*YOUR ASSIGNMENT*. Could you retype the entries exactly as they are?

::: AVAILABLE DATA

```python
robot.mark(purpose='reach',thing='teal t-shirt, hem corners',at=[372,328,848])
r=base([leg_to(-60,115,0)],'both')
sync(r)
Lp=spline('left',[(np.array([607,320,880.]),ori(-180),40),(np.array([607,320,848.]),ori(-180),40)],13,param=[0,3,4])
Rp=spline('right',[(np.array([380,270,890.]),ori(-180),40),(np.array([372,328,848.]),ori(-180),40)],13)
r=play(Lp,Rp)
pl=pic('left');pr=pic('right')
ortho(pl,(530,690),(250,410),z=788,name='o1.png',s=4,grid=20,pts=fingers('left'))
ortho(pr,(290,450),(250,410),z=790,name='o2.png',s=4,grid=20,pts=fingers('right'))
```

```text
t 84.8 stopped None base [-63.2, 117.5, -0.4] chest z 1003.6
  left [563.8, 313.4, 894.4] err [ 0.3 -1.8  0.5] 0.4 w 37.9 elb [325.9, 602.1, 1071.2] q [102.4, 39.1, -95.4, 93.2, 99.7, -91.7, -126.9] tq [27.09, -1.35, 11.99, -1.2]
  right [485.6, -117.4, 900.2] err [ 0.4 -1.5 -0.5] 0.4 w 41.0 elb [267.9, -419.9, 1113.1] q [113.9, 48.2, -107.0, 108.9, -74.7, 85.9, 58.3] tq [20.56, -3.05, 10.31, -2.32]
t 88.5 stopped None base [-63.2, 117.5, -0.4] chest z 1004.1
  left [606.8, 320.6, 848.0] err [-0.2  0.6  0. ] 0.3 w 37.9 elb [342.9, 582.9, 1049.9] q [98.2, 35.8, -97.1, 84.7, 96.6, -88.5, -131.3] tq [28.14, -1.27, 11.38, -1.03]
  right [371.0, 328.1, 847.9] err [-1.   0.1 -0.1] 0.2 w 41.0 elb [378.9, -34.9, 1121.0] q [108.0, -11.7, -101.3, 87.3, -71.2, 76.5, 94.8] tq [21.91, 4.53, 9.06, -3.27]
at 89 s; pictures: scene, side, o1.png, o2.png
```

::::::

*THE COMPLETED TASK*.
```python
robot.mark(purpose='reach',thing='teal t-shirt, hem corners',at=[372,328,848])
r=base([leg_to(-60,115,0)],'both')
sync(r)
Lp=spline('left',[(np.array([607,320,880.]),ori(-180),40),(np.array([607,320,848.]),ori(-180),40)],13,param=[0,3,4])
Rp=spline('right',[(np.array([380,270,890.]),ori(-180),40),(np.array([372,328,848.]),ori(-180),40)],13)
r=play(Lp,Rp)
pl=pic('left');pr=pic('right')
ortho(pl,(530,690),(250,410),z=788,name='o1.png',s=4,grid=20,pts=fingers('left'))
ortho(pr,(290,450),(250,410),z=790,name='o2.png',s=4,grid=20,pts=fingers('right'))
```

```text
t 84.8 stopped None base [-63.2, 117.5, -0.4] chest z 1003.6
  left [563.8, 313.4, 894.4] err [ 0.3 -1.8  0.5] 0.4 w 37.9 elb [325.9, 602.1, 1071.2] q [102.4, 39.1, -95.4, 93.2, 99.7, -91.7, -126.9] tq [27.09, -1.35, 11.99, -1.2]
  right [485.6, -117.4, 900.2] err [ 0.4 -1.5 -0.5] 0.4 w 41.0 elb [267.9, -419.9, 1113.1] q [113.9, 48.2, -107.0, 108.9, -74.7, 85.9, 58.3] tq [20.56, -3.05, 10.31, -2.32]
t 88.5 stopped None base [-63.2, 117.5, -0.4] chest z 1004.1
  left [606.8, 320.6, 848.0] err [-0.2  0.6  0. ] 0.3 w 37.9 elb [342.9, 582.9, 1049.9] q [98.2, 35.8, -97.1, 84.7, 96.6, -88.5, -131.3] tq [28.14, -1.27, 11.38, -1.03]
  right [371.0, 328.1, 847.9] err [-1.   0.1 -0.1] 0.2 w 41.0 elb [378.9, -34.9, 1121.0] q [108.0, -11.7, -101.3, 87.3, -71.2, 76.5, 94.8] tq [21.91, 4.53, 9.06, -3.27]
at 89 s; pictures: scene, side, o1.png, o2.png
```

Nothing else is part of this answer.